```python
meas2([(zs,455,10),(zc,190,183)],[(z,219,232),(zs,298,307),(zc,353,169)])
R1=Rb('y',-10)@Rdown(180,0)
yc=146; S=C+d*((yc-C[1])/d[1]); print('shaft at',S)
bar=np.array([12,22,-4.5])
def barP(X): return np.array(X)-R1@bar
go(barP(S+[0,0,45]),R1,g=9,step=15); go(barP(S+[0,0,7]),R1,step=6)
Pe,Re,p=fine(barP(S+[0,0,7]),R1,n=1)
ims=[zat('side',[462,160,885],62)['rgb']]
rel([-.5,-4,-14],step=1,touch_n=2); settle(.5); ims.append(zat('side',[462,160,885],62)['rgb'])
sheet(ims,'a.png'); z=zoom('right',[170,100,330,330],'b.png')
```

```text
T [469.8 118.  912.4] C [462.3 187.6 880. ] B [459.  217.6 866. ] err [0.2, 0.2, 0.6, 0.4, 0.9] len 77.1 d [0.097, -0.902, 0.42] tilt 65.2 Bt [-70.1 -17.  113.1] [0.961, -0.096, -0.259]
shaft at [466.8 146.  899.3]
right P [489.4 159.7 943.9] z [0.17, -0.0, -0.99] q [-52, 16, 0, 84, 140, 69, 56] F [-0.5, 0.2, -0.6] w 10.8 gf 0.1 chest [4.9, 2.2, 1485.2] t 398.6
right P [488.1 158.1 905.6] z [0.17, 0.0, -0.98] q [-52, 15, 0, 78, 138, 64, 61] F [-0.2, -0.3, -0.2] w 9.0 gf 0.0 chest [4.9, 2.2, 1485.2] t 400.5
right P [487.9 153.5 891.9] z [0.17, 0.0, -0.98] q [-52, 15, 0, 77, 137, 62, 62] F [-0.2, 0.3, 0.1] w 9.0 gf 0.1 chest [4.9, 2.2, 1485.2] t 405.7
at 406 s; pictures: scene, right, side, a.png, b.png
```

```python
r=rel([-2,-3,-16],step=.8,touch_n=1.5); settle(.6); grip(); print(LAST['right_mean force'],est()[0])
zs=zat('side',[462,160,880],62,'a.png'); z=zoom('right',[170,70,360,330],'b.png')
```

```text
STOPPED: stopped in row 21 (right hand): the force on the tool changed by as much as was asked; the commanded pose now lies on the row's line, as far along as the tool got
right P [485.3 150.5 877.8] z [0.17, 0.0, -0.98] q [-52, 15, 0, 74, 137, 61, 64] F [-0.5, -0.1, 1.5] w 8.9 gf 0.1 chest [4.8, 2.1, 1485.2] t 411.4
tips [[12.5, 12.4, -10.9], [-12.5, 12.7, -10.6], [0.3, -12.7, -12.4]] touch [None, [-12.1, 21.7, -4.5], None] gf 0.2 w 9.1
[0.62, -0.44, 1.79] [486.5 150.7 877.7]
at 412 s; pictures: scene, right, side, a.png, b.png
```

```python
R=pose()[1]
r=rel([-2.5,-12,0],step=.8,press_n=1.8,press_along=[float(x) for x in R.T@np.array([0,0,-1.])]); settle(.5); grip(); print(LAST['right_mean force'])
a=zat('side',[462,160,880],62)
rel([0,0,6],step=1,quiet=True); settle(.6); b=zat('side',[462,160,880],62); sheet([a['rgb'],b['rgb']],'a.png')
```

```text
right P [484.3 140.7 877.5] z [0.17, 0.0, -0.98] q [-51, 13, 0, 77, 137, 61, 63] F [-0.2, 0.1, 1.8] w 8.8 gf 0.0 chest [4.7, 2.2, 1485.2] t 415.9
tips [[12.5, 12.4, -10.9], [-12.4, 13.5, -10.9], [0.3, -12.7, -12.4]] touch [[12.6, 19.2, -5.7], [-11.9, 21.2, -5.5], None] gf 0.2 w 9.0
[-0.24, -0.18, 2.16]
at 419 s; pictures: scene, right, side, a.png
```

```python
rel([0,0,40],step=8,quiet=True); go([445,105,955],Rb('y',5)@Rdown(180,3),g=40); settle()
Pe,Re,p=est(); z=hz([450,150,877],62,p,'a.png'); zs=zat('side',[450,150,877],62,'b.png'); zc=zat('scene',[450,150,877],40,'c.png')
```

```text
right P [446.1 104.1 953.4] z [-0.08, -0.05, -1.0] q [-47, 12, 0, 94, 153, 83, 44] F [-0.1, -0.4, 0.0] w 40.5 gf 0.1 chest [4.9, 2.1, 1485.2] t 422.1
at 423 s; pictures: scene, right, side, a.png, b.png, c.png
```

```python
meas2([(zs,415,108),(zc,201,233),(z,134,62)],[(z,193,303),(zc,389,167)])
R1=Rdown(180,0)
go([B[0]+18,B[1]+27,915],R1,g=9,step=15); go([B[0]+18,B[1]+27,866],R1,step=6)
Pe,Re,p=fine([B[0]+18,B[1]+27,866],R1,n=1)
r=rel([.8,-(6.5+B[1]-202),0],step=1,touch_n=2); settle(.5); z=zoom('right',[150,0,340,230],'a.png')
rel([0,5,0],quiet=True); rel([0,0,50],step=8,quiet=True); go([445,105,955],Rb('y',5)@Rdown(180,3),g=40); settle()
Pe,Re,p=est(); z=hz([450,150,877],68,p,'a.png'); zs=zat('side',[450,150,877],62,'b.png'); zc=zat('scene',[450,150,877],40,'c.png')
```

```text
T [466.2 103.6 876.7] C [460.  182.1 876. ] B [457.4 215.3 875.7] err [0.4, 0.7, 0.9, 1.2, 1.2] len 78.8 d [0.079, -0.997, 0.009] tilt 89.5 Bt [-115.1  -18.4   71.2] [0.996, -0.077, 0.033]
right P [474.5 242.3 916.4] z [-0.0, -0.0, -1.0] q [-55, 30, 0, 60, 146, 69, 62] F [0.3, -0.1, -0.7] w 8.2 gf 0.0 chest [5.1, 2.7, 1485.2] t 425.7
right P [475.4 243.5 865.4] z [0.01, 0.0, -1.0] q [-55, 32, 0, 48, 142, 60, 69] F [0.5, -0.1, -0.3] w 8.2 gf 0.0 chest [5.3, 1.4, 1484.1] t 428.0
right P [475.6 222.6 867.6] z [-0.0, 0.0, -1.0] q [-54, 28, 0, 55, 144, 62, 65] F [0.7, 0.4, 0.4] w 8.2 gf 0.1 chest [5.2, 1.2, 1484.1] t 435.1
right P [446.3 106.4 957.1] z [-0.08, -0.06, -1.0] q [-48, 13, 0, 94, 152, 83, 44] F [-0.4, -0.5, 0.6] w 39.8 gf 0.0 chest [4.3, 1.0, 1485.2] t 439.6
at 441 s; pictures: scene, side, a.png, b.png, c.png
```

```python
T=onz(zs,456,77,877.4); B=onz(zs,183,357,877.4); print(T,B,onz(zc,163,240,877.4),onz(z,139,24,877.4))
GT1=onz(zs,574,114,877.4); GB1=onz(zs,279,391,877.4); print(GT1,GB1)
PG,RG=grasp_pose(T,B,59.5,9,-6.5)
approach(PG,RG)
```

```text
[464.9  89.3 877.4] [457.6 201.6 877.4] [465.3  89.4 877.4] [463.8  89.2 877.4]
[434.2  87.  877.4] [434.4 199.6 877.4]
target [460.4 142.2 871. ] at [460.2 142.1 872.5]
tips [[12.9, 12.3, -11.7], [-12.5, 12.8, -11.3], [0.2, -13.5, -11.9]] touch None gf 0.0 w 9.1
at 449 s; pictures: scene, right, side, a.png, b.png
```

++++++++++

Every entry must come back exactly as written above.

```python
meas2([(zs,455,10),(zc,190,183)],[(z,219,232),(zs,298,307),(zc,353,169)])
R1=Rb('y',-10)@Rdown(180,0)
yc=146; S=C+d*((yc-C[1])/d[1]); print('shaft at',S)
bar=np.array([12,22,-4.5])
def barP(X): return np.array(X)-R1@bar
go(barP(S+[0,0,45]),R1,g=9,step=15); go(barP(S+[0,0,7]),R1,step=6)
Pe,Re,p=fine(barP(S+[0,0,7]),R1,n=1)
ims=[zat('side',[462,160,885],62)['rgb']]
rel([-.5,-4,-14],step=1,touch_n=2); settle(.5); ims.append(zat('side',[462,160,885],62)['rgb'])
sheet(ims,'a.png'); z=zoom('right',[170,100,330,330],'b.png')
```

```text
T [469.8 118.  912.4] C [462.3 187.6 880. ] B [459.  217.6 866. ] err [0.2, 0.2, 0.6, 0.4, 0.9] len 77.1 d [0.097, -0.902, 0.42] tilt 65.2 Bt [-70.1 -17.  113.1] [0.961, -0.096, -0.259]
shaft at [466.8 146.  899.3]
right P [489.4 159.7 943.9] z [0.17, -0.0, -0.99] q [-52, 16, 0, 84, 140, 69, 56] F [-0.5, 0.2, -0.6] w 10.8 gf 0.1 chest [4.9, 2.2, 1485.2] t 398.6
right P [488.1 158.1 905.6] z [0.17, 0.0, -0.98] q [-52, 15, 0, 78, 138, 64, 61] F [-0.2, -0.3, -0.2] w 9.0 gf 0.0 chest [4.9, 2.2, 1485.2] t 400.5
right P [487.9 153.5 891.9] z [0.17, 0.0, -0.98] q [-52, 15, 0, 77, 137, 62, 62] F [-0.2, 0.3, 0.1] w 9.0 gf 0.1 chest [4.9, 2.2, 1485.2] t 405.7
at 406 s; pictures: scene, right, side, a.png, b.png
```

```python
r=rel([-2,-3,-16],step=.8,touch_n=1.5); settle(.6); grip(); print(LAST['right_mean force'],est()[0])
zs=zat('side',[462,160,880],62,'a.png'); z=zoom('right',[170,70,360,330],'b.png')
```

```text
STOPPED: stopped in row 21 (right hand): the force on the tool changed by as much as was asked; the commanded pose now lies on the row's line, as far along as the tool got
right P [485.3 150.5 877.8] z [0.17, 0.0, -0.98] q [-52, 15, 0, 74, 137, 61, 64] F [-0.5, -0.1, 1.5] w 8.9 gf 0.1 chest [4.8, 2.1, 1485.2] t 411.4
tips [[12.5, 12.4, -10.9], [-12.5, 12.7, -10.6], [0.3, -12.7, -12.4]] touch [None, [-12.1, 21.7, -4.5], None] gf 0.2 w 9.1
[0.62, -0.44, 1.79] [486.5 150.7 877.7]
at 412 s; pictures: scene, right, side, a.png, b.png
```

```python
R=pose()[1]
r=rel([-2.5,-12,0],step=.8,press_n=1.8,press_along=[float(x) for x in R.T@np.array([0,0,-1.])]); settle(.5); grip(); print(LAST['right_mean force'])
a=zat('side',[462,160,880],62)
rel([0,0,6],step=1,quiet=True); settle(.6); b=zat('side',[462,160,880],62); sheet([a['rgb'],b['rgb']],'a.png')
```

```text
right P [484.3 140.7 877.5] z [0.17, 0.0, -0.98] q [-51, 13, 0, 77, 137, 61, 63] F [-0.2, 0.1, 1.8] w 8.8 gf 0.0 chest [4.7, 2.2, 1485.2] t 415.9
tips [[12.5, 12.4, -10.9], [-12.4, 13.5, -10.9], [0.3, -12.7, -12.4]] touch [[12.6, 19.2, -5.7], [-11.9, 21.2, -5.5], None] gf 0.2 w 9.0
[-0.24, -0.18, 2.16]
at 419 s; pictures: scene, right, side, a.png
```

```python
rel([0,0,40],step=8,quiet=True); go([445,105,955],Rb('y',5)@Rdown(180,3),g=40); settle()
Pe,Re,p=est(); z=hz([450,150,877],62,p,'a.png'); zs=zat('side',[450,150,877],62,'b.png'); zc=zat('scene',[450,150,877],40,'c.png')
```

```text
right P [446.1 104.1 953.4] z [-0.08, -0.05, -1.0] q [-47, 12, 0, 94, 153, 83, 44] F [-0.1, -0.4, 0.0] w 40.5 gf 0.1 chest [4.9, 2.1, 1485.2] t 422.1
at 423 s; pictures: scene, right, side, a.png, b.png, c.png
```

```python
meas2([(zs,415,108),(zc,201,233),(z,134,62)],[(z,193,303),(zc,389,167)])
R1=Rdown(180,0)
go([B[0]+18,B[1]+27,915],R1,g=9,step=15); go([B[0]+18,B[1]+27,866],R1,step=6)
Pe,Re,p=fine([B[0]+18,B[1]+27,866],R1,n=1)
r=rel([.8,-(6.5+B[1]-202),0],step=1,touch_n=2); settle(.5); z=zoom('right',[150,0,340,230],'a.png')
rel([0,5,0],quiet=True); rel([0,0,50],step=8,quiet=True); go([445,105,955],Rb('y',5)@Rdown(180,3),g=40); settle()
Pe,Re,p=est(); z=hz([450,150,877],68,p,'a.png'); zs=zat('side',[450,150,877],62,'b.png'); zc=zat('scene',[450,150,877],40,'c.png')
```

```text
T [466.2 103.6 876.7] C [460.  182.1 876. ] B [457.4 215.3 875.7] err [0.4, 0.7, 0.9, 1.2, 1.2] len 78.8 d [0.079, -0.997, 0.009] tilt 89.5 Bt [-115.1  -18.4   71.2] [0.996, -0.077, 0.033]
right P [474.5 242.3 916.4] z [-0.0, -0.0, -1.0] q [-55, 30, 0, 60, 146, 69, 62] F [0.3, -0.1, -0.7] w 8.2 gf 0.0 chest [5.1, 2.7, 1485.2] t 425.7
right P [475.4 243.5 865.4] z [0.01, 0.0, -1.0] q [-55, 32, 0, 48, 142, 60, 69] F [0.5, -0.1, -0.3] w 8.2 gf 0.0 chest [5.3, 1.4, 1484.1] t 428.0
right P [475.6 222.6 867.6] z [-0.0, 0.0, -1.0] q [-54, 28, 0, 55, 144, 62, 65] F [0.7, 0.4, 0.4] w 8.2 gf 0.1 chest [5.2, 1.2, 1484.1] t 435.1
right P [446.3 106.4 957.1] z [-0.08, -0.06, -1.0] q [-48, 13, 0, 94, 152, 83, 44] F [-0.4, -0.5, 0.6] w 39.8 gf 0.0 chest [4.3, 1.0, 1485.2] t 439.6
at 441 s; pictures: scene, side, a.png, b.png, c.png
```

```python
T=onz(zs,456,77,877.4); B=onz(zs,183,357,877.4); print(T,B,onz(zc,163,240,877.4),onz(z,139,24,877.4))
GT1=onz(zs,574,114,877.4); GB1=onz(zs,279,391,877.4); print(GT1,GB1)
PG,RG=grasp_pose(T,B,59.5,9,-6.5)
approach(PG,RG)
```

```text
[464.9  89.3 877.4] [457.6 201.6 877.4] [465.3  89.4 877.4] [463.8  89.2 877.4]
[434.2  87.  877.4] [434.4 199.6 877.4]
target [460.4 142.2 871. ] at [460.2 142.1 872.5]
tips [[12.9, 12.3, -11.7], [-12.5, 12.8, -11.3], [0.2, -13.5, -11.9]] touch None gf 0.0 w 9.1
at 449 s; pictures: scene, right, side, a.png, b.png
```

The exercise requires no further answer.